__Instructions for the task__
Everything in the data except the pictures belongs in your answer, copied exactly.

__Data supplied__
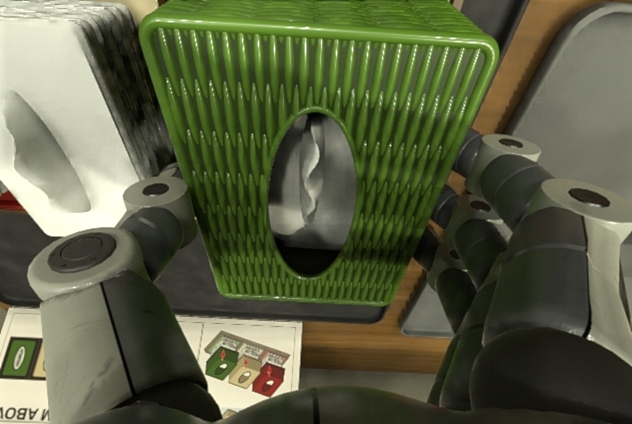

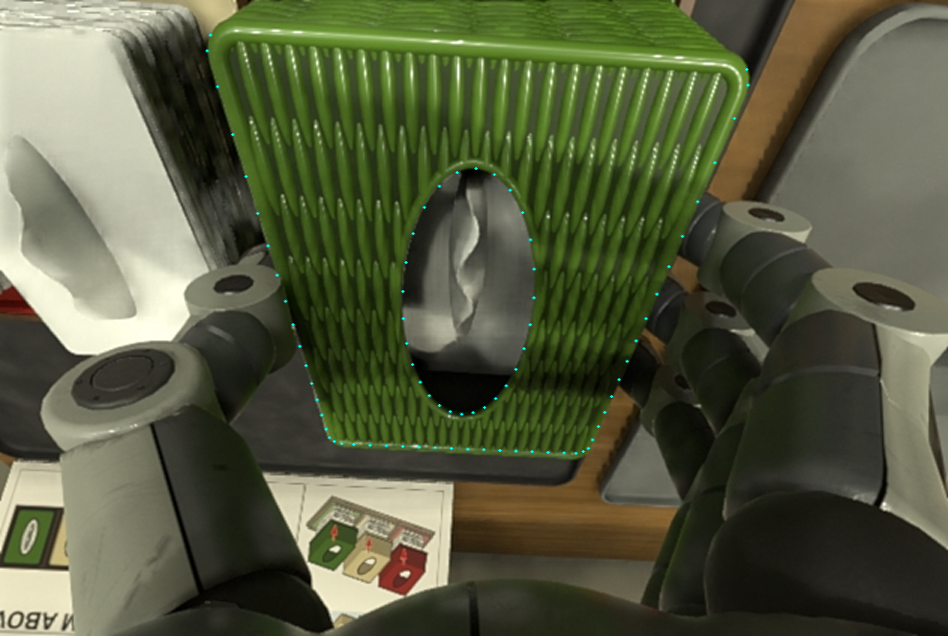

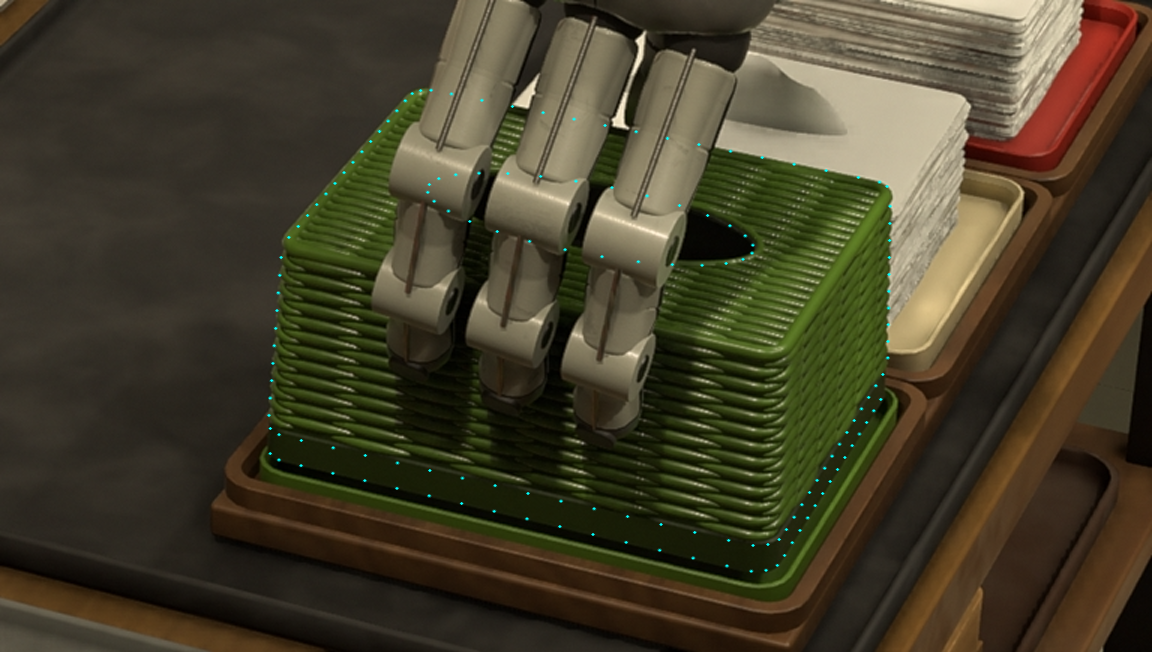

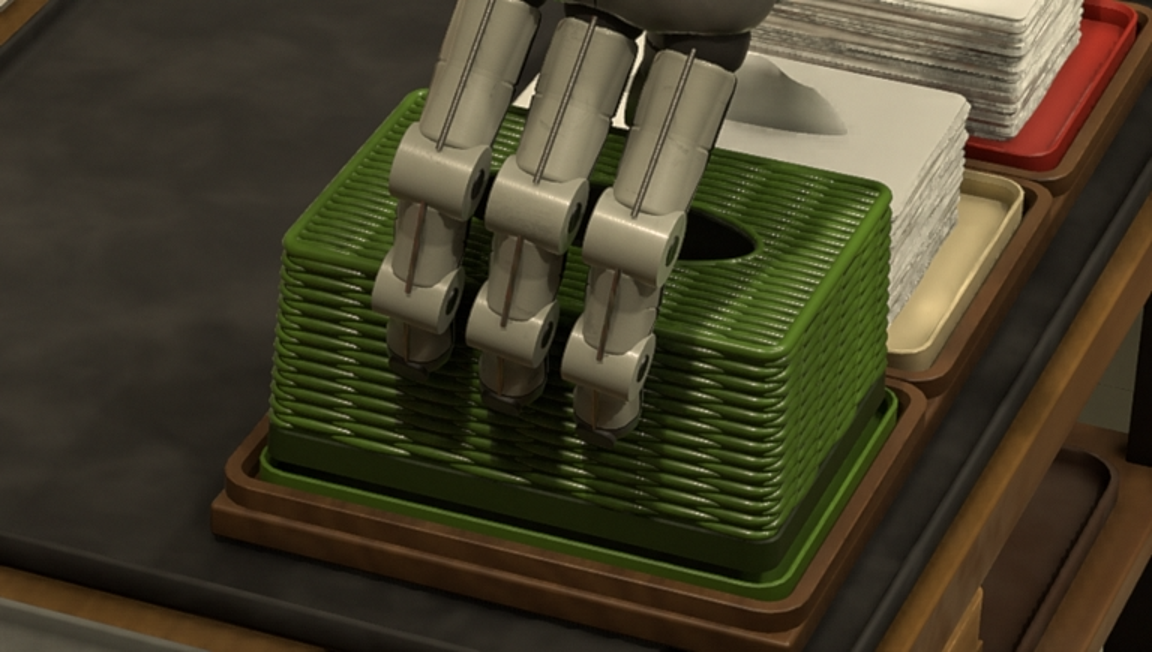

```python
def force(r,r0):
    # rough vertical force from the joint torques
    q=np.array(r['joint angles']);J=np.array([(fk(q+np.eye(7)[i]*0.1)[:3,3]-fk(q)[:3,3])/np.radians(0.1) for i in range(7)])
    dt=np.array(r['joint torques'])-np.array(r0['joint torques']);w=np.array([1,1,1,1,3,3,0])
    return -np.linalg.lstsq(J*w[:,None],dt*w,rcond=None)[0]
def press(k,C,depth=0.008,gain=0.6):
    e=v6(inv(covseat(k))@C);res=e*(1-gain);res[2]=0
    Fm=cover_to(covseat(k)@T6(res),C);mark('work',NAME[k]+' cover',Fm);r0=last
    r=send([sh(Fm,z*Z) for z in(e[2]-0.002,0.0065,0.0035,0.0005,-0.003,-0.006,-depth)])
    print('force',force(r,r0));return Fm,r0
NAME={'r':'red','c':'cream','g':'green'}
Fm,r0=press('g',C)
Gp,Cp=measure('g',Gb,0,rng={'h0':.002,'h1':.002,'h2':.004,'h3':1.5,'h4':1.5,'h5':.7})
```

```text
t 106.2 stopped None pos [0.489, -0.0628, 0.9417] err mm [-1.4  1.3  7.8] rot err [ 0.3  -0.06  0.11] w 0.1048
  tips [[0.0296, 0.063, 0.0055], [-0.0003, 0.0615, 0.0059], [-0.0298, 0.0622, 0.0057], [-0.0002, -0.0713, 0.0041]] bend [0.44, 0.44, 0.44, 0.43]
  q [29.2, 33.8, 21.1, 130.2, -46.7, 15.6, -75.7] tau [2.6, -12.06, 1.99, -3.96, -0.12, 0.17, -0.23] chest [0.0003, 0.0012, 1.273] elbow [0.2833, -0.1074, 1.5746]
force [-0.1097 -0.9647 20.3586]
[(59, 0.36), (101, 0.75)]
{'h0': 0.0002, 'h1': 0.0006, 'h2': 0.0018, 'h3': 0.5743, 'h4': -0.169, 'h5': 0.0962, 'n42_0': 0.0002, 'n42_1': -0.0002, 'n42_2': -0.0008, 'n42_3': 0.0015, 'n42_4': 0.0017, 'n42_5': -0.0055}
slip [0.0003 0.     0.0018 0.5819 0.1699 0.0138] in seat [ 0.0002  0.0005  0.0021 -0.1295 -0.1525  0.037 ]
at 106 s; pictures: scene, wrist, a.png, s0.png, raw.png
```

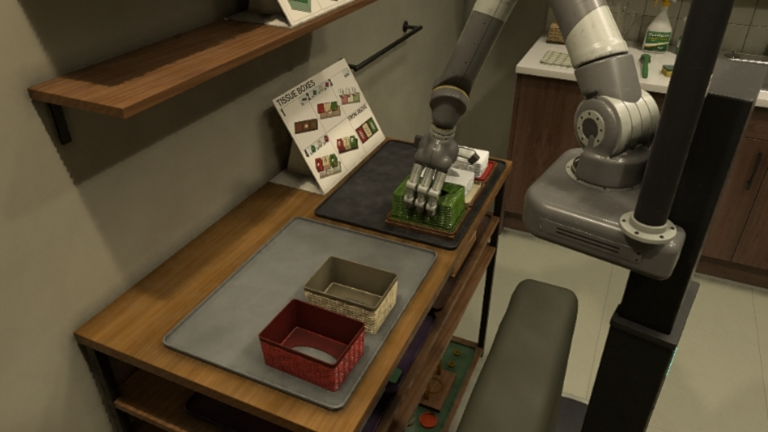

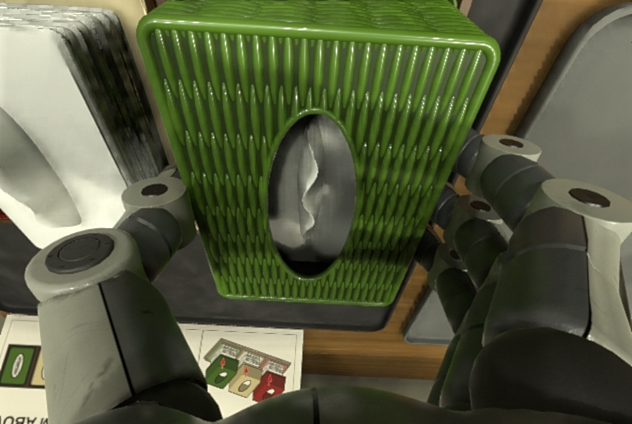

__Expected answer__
```python
def force(r,r0):
    # rough vertical force from the joint torques
    q=np.array(r['joint angles']);J=np.array([(fk(q+np.eye(7)[i]*0.1)[:3,3]-fk(q)[:3,3])/np.radians(0.1) for i in range(7)])
    dt=np.array(r['joint torques'])-np.array(r0['joint torques']);w=np.array([1,1,1,1,3,3,0])
    return -np.linalg.lstsq(J*w[:,None],dt*w,rcond=None)[0]
def press(k,C,depth=0.008,gain=0.6):
    e=v6(inv(covseat(k))@C);res=e*(1-gain);res[2]=0
    Fm=cover_to(covseat(k)@T6(res),C);mark('work',NAME[k]+' cover',Fm);r0=last
    r=send([sh(Fm,z*Z) for z in(e[2]-0.002,0.0065,0.0035,0.0005,-0.003,-0.006,-depth)])
    print('force',force(r,r0));return Fm,r0
NAME={'r':'red','c':'cream','g':'green'}
Fm,r0=press('g',C)
Gp,Cp=measure('g',Gb,0,rng={'h0':.002,'h1':.002,'h2':.004,'h3':1.5,'h4':1.5,'h5':.7})
```

```text
t 106.2 stopped None pos [0.489, -0.0628, 0.9417] err mm [-1.4  1.3  7.8] rot err [ 0.3  -0.06  0.11] w 0.1048
  tips [[0.0296, 0.063, 0.0055], [-0.0003, 0.0615, 0.0059], [-0.0298, 0.0622, 0.0057], [-0.0002, -0.0713, 0.0041]] bend [0.44, 0.44, 0.44, 0.43]
  q [29.2, 33.8, 21.1, 130.2, -46.7, 15.6, -75.7] tau [2.6, -12.06, 1.99, -3.96, -0.12, 0.17, -0.23] chest [0.0003, 0.0012, 1.273] elbow [0.2833, -0.1074, 1.5746]
force [-0.1097 -0.9647 20.3586]
[(59, 0.36), (101, 0.75)]
{'h0': 0.0002, 'h1': 0.0006, 'h2': 0.0018, 'h3': 0.5743, 'h4': -0.169, 'h5': 0.0962, 'n42_0': 0.0002, 'n42_1': -0.0002, 'n42_2': -0.0008, 'n42_3': 0.0015, 'n42_4': 0.0017, 'n42_5': -0.0055}
slip [0.0003 0.     0.0018 0.5819 0.1699 0.0138] in seat [ 0.0002  0.0005  0.0021 -0.1295 -0.1525  0.037 ]
at 106 s; pictures: scene, wrist, a.png, s0.png, raw.png
```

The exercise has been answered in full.